The men who recently issued a Home Rule manifesto in Ireland were undoubtedly right. They struck the proper note exactly; but they did it with uncertain hand, for their utterance has already faded into silence, though it met with no serious opposition.

The people of Ireland are to-day without a national policy. The splendid Land League organization goes on grinding, but it is not grinding toward nationality. Its great-hearted work for the present winter is to protect the evicted families of farmers who refuse to pay rent because England has outraged even her own laws. But Ireland cannot go on forever fighting with all her forces against a minor evil. If she go on for six months longer, England will open her eyes to her opportunity, and bind Ireland in new hemp by the sale of the country to the farmers.

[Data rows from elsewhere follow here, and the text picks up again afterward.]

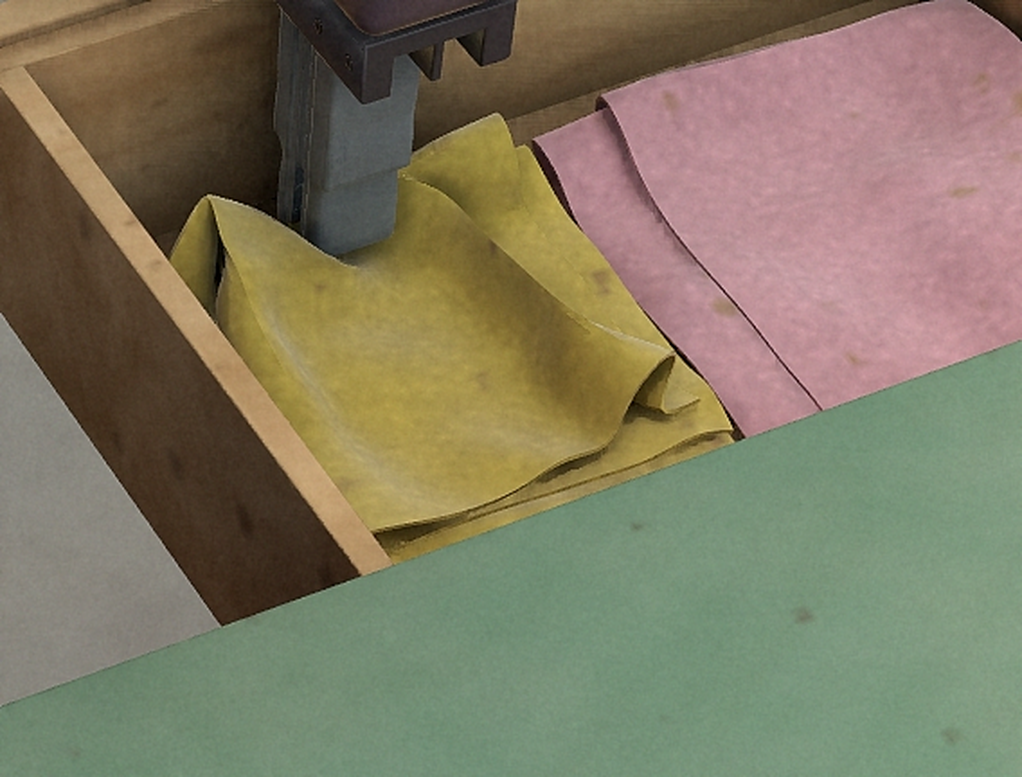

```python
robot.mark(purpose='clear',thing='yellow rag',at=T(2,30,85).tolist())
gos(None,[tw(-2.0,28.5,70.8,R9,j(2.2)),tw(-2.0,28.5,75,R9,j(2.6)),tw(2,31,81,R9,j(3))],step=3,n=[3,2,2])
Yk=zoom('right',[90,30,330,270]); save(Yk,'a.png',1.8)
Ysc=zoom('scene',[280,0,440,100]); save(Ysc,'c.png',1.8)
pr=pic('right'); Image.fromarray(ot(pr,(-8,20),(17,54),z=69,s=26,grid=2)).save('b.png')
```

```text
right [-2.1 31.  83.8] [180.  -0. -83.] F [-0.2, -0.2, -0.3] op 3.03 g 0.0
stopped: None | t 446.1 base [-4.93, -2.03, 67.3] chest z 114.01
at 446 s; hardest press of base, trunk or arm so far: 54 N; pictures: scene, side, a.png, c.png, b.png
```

The late Irish-American Convention in Chicago might well have started the national proposition. Had that meeting spoken for an Irish Government in Ireland, with the Union repealed, and a federal union substituted, Ireland would have answered like one man. That meeting did not so speak because a few men antagonized the Home Rule idea, and declare that they will have nothing less than utter separation from England, with a republican and socialistic government for Ireland.

To obtain these two objects, Ireland must fight England with arms. She must seize all the. strong places, at present occupied by fifty thousand armed men. She must, in one month, put in the field an army of at least one hundred thousand men, equipped with engineers and artillery; England in the same time wllI land on her shores at least that number of soldiers. She must establish a fleet, to keep herself from suffocation, if not starvation. And she must fight out a desperate conflict for existence, without a hope of borrowing fifty dollars in foreign markets on her national promissory note.

What sensible Irishman favors this policy? What earnest revolutionist is prepared to wait until all this can be done before Ireland obtains a Parliament of her own?

The sooner Ireland in America speaks on this point the better. Many earnest Irishmen, among the leaders in Ireland, firmly believe that Irish -Americans are all blood-and-thunder radicals. One of the ablest of the leaders now in prison, recently wrote the writer that the belief is widespread in Ireland that the Irish-Americans will have nothing less than absolute "no rent" and ultimate revolution.

Such a belief is utterly wrong. Even the revolutionary party in America condemn as absurd the "No Rent" proposition. This party, too, sees that Irish Home Rule in no way conflicts with their own more consummate settlement.